Hypoxia is important in F-18 FDG accumulation in thecoma-fibroma tumors on F-18 FDG PET/CT scans

Abstract

Several studies have noted benign thecoma-fibroma tumors with positive F-18 fluorodeoxyglucose (FDG) accumulation mimicking malignant ovarian tumors following F-18 FDG positron emission tomography (PET). The present study analyzed four cases with false-positive F-18 FDG PET/computed tomography (CT) diagnoses of thecoma-fibroma tumors as malignant tumors due to F-18 FDG accumulation, compared with eight cases of FDG-positive ovarian cancers and two cases of FDG-negative fibromas. Hypoxia inducible factor (HIF)-1α expression was examined in the six thecoma-fibroma tumors using reverse transcription-polymerase chain reaction (RT-PCR).
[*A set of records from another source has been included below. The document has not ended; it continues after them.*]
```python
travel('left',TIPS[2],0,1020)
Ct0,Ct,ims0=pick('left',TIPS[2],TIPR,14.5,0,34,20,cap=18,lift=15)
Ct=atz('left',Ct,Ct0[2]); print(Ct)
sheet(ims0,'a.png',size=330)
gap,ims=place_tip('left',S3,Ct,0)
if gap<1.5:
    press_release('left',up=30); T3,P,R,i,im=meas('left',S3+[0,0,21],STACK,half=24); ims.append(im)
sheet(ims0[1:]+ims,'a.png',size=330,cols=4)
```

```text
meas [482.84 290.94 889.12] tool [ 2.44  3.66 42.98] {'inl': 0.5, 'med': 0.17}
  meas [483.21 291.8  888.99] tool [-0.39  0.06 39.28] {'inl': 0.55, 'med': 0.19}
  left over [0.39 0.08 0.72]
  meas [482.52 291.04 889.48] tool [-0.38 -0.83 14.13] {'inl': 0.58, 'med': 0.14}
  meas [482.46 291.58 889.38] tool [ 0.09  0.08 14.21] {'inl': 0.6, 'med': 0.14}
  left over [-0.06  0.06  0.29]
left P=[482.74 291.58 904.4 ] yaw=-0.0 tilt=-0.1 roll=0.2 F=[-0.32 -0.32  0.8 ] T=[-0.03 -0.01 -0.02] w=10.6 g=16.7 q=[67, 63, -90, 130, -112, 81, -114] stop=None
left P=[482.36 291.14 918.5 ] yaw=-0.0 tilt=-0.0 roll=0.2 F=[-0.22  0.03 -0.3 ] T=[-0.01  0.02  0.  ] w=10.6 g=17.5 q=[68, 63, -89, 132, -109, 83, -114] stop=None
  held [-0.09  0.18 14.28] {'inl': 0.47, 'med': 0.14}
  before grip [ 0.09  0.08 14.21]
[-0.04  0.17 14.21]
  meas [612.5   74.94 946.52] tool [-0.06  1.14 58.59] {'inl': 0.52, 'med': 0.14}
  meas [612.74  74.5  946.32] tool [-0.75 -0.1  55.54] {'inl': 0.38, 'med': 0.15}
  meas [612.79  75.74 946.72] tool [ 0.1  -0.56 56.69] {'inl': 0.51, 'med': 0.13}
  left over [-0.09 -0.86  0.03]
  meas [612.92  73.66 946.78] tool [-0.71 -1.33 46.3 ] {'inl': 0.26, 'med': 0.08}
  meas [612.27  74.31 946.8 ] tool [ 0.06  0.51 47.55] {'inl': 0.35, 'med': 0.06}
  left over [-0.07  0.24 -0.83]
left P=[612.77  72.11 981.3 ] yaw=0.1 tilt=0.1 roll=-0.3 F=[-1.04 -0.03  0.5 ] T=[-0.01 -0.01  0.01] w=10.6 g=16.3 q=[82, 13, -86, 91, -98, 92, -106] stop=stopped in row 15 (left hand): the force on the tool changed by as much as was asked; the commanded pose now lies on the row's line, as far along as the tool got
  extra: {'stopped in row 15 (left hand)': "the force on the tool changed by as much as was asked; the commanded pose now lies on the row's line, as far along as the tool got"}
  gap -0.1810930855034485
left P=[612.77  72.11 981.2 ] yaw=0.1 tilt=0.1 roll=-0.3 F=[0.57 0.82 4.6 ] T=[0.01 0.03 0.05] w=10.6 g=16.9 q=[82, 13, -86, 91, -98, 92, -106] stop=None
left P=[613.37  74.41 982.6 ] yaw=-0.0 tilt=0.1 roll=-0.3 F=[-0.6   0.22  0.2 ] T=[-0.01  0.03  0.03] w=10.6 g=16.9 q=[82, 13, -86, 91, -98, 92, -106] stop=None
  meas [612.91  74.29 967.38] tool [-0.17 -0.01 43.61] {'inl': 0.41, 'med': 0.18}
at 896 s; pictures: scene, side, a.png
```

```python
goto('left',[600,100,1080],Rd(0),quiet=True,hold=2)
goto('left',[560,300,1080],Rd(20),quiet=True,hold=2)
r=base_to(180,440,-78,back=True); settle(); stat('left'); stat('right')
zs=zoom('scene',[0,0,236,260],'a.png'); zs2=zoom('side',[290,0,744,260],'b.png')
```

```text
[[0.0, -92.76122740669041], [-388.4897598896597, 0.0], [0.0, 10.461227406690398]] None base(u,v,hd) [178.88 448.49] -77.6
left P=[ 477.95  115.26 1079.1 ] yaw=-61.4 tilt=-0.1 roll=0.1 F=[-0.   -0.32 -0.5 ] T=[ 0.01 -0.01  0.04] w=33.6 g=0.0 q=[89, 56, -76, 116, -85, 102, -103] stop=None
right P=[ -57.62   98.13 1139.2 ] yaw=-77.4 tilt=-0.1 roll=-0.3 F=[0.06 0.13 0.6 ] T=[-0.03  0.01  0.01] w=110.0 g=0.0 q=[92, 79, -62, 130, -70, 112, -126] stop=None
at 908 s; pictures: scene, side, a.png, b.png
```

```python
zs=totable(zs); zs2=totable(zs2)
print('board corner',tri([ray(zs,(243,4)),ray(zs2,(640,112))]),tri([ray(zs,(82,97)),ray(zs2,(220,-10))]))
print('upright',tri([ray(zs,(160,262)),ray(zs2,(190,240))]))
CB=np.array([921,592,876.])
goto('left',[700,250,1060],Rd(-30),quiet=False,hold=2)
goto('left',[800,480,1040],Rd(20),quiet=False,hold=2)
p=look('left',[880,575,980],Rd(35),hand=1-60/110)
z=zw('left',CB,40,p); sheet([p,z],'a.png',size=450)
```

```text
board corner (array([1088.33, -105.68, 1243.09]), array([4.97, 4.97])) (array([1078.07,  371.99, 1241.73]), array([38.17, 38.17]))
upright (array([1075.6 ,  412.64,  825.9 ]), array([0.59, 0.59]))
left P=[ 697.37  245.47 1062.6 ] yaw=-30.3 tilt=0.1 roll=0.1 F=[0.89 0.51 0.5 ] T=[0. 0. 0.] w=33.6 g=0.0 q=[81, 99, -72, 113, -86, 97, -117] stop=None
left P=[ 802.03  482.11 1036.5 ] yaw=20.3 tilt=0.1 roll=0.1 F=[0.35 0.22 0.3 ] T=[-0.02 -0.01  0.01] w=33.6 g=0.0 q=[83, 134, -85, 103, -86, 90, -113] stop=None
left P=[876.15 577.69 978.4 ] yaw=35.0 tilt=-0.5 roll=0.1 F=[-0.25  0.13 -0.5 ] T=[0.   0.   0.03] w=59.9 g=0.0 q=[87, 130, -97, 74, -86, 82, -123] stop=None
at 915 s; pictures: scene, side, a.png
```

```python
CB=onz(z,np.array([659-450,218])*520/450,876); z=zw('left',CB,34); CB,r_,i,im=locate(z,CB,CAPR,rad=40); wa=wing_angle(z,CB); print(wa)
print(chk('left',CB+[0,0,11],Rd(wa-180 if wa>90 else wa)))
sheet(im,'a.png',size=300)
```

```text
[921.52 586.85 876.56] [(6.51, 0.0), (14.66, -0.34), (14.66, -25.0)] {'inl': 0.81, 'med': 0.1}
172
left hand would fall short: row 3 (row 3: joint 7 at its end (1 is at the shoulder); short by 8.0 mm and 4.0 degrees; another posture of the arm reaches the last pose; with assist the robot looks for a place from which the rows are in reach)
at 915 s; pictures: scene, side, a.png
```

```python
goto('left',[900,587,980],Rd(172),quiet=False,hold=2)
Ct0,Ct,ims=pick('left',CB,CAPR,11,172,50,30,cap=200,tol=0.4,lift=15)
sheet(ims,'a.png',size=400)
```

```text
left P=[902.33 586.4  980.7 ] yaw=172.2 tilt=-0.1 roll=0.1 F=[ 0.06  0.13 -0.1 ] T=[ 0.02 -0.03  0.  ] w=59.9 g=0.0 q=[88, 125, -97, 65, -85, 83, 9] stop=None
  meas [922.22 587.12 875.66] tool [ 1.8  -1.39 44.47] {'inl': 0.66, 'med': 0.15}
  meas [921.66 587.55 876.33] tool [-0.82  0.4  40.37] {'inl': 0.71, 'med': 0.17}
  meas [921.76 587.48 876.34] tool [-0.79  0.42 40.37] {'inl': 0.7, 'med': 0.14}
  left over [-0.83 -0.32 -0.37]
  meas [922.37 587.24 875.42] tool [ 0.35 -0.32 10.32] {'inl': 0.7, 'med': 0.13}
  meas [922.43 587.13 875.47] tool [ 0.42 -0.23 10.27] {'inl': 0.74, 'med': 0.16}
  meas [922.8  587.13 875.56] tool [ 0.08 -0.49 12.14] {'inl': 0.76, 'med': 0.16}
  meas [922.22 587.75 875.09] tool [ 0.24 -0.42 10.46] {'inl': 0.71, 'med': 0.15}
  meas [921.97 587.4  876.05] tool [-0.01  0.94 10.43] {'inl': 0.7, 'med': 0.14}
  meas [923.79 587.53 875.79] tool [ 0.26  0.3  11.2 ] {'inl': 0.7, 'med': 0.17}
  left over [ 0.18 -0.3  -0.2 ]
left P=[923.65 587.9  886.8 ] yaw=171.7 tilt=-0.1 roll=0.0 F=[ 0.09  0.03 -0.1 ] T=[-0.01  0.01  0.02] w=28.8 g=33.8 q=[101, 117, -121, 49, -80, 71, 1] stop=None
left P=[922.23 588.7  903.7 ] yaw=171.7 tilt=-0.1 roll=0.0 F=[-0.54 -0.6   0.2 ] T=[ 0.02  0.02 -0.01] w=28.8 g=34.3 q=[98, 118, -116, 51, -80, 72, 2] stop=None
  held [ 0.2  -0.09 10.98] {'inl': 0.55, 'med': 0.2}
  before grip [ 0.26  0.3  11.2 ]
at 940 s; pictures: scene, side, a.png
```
The four F-18 FDG-positive cases exhibited higher cellularity, maximum standard uptake and signal intensity on T2-weighted imaging, and gadolinium (Gd) enhancement using magnetic resonance imaging than the two FDG-negative fibroma cases. In the F-18 FDG-positive thecoma-fibroma group, Ki-67 expression was low and LAT1 expression was not identified, ruling out the diagnosis and potential for malignancy. However, considerable glucose transporter 1, HIF-1α, and vascular endothelial growth factor expression was observed. HIF-1α expression was elevated in all four false-positive cases by RT-PCR. From these results, it was hypothesized that hypoxia due to elevated cellularity may stimulate HIF-1α expression and be associated with F-18 FDG accumulation in F-18-positive thecoma-fibroma tumors.